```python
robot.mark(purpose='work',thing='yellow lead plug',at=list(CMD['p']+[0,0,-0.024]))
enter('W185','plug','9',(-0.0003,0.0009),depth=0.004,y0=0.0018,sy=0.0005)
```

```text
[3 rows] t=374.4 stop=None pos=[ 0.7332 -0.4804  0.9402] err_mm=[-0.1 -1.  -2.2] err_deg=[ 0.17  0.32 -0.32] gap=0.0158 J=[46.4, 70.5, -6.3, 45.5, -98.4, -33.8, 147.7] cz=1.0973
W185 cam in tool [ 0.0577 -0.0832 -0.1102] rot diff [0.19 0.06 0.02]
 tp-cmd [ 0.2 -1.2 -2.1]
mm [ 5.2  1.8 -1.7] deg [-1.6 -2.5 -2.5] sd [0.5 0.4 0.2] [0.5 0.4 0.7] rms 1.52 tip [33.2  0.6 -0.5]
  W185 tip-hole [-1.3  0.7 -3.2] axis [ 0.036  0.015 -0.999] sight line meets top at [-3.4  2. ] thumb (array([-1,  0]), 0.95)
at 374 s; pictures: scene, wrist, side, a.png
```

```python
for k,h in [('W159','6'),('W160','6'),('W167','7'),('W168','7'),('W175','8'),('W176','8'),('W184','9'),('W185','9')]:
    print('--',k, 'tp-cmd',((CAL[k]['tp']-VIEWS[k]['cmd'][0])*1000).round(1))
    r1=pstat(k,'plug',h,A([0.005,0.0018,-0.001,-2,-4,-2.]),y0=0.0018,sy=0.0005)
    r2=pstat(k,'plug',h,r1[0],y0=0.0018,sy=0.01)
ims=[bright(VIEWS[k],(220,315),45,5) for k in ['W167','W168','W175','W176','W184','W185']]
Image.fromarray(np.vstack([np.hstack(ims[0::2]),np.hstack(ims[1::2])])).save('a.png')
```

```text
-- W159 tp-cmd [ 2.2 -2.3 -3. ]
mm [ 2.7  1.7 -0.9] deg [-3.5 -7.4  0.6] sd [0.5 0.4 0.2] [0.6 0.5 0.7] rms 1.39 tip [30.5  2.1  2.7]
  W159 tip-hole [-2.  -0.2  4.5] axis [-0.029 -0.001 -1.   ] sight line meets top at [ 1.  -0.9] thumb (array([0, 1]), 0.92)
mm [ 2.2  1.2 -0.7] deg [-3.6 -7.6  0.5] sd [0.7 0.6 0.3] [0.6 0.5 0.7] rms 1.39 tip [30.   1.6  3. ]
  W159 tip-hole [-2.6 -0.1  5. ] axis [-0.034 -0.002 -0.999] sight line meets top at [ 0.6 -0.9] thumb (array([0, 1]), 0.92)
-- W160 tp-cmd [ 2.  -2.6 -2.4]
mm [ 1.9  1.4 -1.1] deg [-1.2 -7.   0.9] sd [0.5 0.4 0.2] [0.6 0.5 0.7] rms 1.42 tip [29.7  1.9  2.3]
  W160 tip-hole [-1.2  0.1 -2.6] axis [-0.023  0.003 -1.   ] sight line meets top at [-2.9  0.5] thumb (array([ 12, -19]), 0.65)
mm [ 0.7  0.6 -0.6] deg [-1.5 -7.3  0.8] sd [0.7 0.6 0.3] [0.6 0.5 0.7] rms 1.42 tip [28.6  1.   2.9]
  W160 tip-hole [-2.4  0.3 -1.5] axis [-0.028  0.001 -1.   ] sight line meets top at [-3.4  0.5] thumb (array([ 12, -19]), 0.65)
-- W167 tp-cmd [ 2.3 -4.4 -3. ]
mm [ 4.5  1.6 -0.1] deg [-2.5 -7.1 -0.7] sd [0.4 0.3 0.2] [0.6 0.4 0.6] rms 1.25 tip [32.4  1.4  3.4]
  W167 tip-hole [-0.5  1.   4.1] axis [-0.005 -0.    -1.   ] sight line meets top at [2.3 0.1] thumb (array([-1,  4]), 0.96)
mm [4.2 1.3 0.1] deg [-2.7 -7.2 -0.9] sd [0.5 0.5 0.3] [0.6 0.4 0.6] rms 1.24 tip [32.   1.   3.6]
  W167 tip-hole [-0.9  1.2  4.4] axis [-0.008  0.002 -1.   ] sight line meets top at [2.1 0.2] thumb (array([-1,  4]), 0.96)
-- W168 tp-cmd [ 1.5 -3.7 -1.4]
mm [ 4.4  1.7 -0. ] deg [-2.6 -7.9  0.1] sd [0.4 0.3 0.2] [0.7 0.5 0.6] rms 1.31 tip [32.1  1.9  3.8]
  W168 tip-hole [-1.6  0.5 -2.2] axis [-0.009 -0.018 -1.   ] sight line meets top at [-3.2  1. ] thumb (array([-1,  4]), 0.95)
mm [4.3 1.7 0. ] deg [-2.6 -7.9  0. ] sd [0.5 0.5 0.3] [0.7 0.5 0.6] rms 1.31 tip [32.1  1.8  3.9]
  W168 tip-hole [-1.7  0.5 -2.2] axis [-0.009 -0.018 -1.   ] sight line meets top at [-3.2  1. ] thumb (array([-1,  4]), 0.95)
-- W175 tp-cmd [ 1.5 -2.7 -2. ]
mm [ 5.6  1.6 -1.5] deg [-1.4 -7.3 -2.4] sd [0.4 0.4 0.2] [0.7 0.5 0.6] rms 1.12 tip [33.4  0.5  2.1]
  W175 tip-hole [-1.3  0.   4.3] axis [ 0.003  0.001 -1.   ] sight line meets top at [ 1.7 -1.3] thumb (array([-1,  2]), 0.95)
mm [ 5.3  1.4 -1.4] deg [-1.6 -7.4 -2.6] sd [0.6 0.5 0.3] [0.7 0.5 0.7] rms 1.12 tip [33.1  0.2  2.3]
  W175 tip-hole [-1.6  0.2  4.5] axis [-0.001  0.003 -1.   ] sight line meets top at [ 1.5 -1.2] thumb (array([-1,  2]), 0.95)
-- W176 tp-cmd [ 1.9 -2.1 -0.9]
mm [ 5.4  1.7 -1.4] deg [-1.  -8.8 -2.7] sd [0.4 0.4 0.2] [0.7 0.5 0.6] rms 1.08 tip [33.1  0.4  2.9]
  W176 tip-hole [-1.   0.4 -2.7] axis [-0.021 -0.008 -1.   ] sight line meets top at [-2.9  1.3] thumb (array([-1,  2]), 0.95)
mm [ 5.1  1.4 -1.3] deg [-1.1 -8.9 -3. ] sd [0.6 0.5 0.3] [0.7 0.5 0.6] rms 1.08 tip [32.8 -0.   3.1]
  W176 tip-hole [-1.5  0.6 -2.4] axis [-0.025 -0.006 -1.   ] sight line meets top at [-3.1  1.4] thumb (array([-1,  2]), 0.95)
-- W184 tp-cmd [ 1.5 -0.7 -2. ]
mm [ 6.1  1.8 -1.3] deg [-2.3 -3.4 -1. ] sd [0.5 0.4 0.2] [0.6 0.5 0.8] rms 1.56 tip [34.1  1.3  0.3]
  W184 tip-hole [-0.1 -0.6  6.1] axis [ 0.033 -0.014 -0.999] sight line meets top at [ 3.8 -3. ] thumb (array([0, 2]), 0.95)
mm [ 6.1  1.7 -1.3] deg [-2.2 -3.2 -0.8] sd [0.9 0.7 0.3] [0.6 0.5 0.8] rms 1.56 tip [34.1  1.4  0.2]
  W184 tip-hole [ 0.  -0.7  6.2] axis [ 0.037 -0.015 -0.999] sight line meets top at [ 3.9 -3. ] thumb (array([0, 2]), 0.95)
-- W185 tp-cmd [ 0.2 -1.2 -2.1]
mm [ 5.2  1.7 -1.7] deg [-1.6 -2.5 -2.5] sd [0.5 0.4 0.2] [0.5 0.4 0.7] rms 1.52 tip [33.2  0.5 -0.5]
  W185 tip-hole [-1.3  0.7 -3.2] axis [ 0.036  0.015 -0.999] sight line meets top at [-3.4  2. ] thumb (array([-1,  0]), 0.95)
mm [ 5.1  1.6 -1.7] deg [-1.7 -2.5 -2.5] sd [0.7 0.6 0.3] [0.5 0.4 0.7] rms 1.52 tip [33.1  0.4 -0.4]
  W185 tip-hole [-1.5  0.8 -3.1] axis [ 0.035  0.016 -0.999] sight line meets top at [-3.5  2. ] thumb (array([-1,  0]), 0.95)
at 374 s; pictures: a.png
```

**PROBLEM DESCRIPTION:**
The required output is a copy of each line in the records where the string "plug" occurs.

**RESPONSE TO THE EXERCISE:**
robot.mark(purpose='work',thing='yellow lead plug',at=list(CMD['p']+[0,0,-0.024]))
enter('W185','plug','9',(-0.0003,0.0009),depth=0.004,y0=0.0018,sy=0.0005)
    r1=pstat(k,'plug',h,A([0.005,0.0018,-0.001,-2,-4,-2.]),y0=0.0018,sy=0.0005)
    r2=pstat(k,'plug',h,r1[0],y0=0.0018,sy=0.01)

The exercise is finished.